A man walks into a space surrounded by goons and single-handedly breaks bones, lathis and chairs with equal aplomb. This isn’t a scene from any of the ‘angry young man’ films featuring the long-legged Amitabh Bachchan. It’s a part of every Salman Khan film that has ever caused a box office frenzy. The fearless, strong man who can deal with goons all by himself (only if they charge one by one) and stop moving cars with his bare hands defines ‘hero’ these days.
In Jai Ho, Salman looks at Tabu’s teary face and charges at the surrounding goons, establishing his heroism with anger and violence. This definition of a ‘hero’ as a saviour for distressed women, a figure of unforgiving righteousness and justified aggression who uses violence but always for the greater good is exactly what we’re seeing in real life today.
Think of the anti-romeo squads. The BJP’s larger goal of safeguarding women comes at the cost of women’s independence. The violence that occurs to ‘protect’ women is justified because of its noble goal. However, the greater good itself evades definition – it is constantly changing and so used to justify different aggressions at various times. Sometimes the ‘greater good’ means safeguarding the image of the ‘pradhan sewak’, sometimes it means controlling ‘anti-national’ elements. And sometimes the greater good is just the maintenance of men’s supremacy in the social pecking order – by showing women and minorities their rightful place.
The brutal lynchings that are being normalised are examples of the heady mix of aggression and toxic masculinity gripping our country.

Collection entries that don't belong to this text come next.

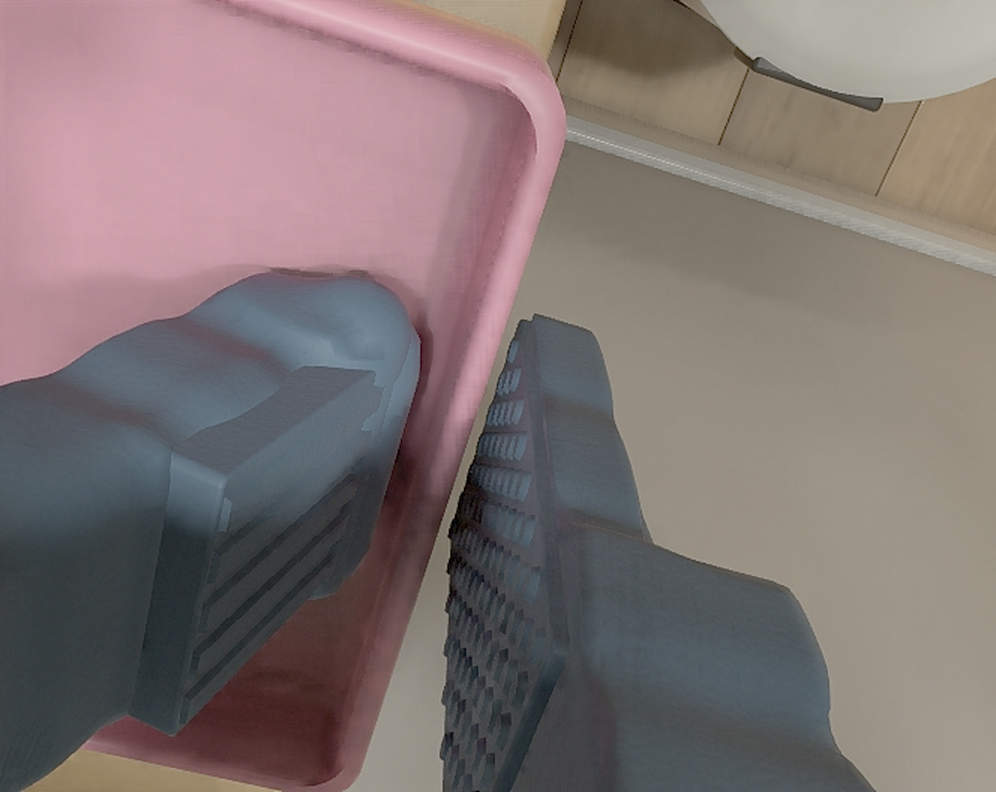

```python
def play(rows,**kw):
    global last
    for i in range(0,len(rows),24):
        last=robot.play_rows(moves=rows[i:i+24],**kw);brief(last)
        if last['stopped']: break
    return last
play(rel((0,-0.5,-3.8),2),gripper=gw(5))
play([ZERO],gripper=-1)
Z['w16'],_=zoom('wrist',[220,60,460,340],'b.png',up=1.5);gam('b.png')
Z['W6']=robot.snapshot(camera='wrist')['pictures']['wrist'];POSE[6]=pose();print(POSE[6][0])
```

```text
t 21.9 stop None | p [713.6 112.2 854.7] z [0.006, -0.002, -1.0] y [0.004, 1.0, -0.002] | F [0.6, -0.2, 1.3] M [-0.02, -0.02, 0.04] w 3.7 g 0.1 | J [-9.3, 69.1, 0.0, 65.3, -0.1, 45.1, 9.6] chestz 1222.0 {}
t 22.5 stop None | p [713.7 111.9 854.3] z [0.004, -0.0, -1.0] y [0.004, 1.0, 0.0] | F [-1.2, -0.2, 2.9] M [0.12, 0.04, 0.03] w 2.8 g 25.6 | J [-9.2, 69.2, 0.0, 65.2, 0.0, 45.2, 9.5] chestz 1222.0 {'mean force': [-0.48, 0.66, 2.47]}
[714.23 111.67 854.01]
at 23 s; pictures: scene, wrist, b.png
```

Too many men believe that physical aggression is a credible way to demonstrate their masculinity. When it comes to being with or around women, this masculinity manifests itself in sexual dynamics, through the control the man exercises upon the woman. Online trolling – acerbic towards anyone with an opposing opinion, and specifically acidic towards women – is another example of this consuming need to assert supremacy through violence.
But is physical violence the only manifestation of aggression? What about language, art and semiotics? Look at the backs of most cars these days and an angry Hanuman stares back at you. Hanuman was always a playful, benign yet strong figure in the Ramayana. Where did this aggressive face with its steely gaze, built of out shadows and saffron come from?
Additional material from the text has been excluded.